The affidavit from Missy’s owner says the aggressive dogs were at the corner of their own property when he walked by, and they ran toward his dog, grabbing her by her ear. He said that after he began screaming for help, two neighbors helped pull the dogs off, and then the owners “came to retrieve their dogs.” He was also bitten during the attack.

An affidavit from the next-door neighbor of the aggressive dogs’ owner filed an affidavit saying she had seen one of the dogs attack a smaller dog that was being walked on the road. That person said she had told the owner at that time that the electric fence would not keep the dogs on the property, but the dogs’ owner said the fence installer told her it would. The neighbor said she has seen both dogs leave their property and run through her back yard. 

The wife of the man who came out with a shovel wrote that the dogs were “relentless in their attack” and that their owner “did not have control of her dogs nor could she provide any means of getting her dogs to retreat.” She said she had seen the dogs behaving aggressively in their front yard several times, and “If the dogs are allowed to return to their home, this will happen again and the next time it may end even more tragically.”

Another neighbor described an incident from February 2021 in which the dogs ran out of their yard and began circling her dog. She said her dog was on the ground at one point, “trying to fend off one of the dogs. Luckily, no one was hurt and my kids moved away from the dogs to a nearby yard.” That neighbor sent an email to the Turkey Creek management company about the incident.

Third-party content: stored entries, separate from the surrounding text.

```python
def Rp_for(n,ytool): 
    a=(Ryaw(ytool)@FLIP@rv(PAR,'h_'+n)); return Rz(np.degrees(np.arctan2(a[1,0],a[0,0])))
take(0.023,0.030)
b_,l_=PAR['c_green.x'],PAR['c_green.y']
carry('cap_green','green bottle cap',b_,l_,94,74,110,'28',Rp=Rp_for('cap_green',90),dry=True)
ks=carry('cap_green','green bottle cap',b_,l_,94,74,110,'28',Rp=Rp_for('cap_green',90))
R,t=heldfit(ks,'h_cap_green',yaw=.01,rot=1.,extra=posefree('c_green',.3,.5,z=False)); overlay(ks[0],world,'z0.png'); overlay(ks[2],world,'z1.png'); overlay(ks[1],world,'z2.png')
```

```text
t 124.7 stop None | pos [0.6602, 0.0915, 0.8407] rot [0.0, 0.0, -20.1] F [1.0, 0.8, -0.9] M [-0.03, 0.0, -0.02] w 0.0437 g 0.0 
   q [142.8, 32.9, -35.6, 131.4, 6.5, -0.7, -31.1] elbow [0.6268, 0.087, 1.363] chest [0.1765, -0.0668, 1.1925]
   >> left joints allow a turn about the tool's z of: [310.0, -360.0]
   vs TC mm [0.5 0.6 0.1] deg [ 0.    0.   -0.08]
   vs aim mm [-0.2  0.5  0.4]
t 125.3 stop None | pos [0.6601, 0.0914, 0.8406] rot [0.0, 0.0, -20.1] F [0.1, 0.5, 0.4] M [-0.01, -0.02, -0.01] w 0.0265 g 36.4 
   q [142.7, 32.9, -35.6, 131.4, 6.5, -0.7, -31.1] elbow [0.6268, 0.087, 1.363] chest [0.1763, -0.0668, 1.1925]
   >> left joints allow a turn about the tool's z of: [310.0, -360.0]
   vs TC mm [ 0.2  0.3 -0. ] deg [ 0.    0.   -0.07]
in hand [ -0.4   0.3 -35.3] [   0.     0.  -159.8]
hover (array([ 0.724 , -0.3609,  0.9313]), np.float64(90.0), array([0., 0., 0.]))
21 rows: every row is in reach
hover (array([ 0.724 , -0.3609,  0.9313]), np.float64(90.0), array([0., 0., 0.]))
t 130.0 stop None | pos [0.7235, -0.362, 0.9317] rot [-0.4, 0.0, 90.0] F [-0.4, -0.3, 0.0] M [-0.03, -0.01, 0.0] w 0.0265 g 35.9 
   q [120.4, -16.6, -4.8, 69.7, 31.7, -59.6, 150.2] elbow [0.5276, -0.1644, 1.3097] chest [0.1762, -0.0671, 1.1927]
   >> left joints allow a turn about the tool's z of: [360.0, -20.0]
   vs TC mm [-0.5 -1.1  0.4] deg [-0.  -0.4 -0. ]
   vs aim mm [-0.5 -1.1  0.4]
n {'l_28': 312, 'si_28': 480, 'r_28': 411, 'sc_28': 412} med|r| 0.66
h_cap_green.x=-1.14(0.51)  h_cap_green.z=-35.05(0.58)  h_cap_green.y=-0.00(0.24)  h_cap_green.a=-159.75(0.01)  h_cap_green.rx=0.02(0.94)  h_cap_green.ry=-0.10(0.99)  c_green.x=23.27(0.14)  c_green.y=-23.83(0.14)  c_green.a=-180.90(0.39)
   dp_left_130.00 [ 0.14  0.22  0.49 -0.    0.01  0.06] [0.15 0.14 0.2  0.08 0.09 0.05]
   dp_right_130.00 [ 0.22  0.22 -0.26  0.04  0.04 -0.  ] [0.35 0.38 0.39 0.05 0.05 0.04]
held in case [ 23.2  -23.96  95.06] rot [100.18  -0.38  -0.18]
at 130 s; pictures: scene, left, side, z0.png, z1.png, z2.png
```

Yet another neighbor described an incident in which one of the dogs broke through the electric fence but was stunned by the electric shock long enough for him and his dogs to get away. He said the dog’s owner came out and brought both dogs inside after the incident.

Another described an incident at the neighborhood pool in January of 2021, where the same dogs were playing with two children behind a fence. She wrote that when she walked by with her dogs, the other dogs became aggressive and started charging the fence, and the children were unable to control the dogs. She wrote that she reported the incident to the homeowners’ association and hasn’t seen the dogs at the pool since that incident.

The dogs are variously described in the affidavits as mutt mixes, Staffordshire Terriers, and lab mixes.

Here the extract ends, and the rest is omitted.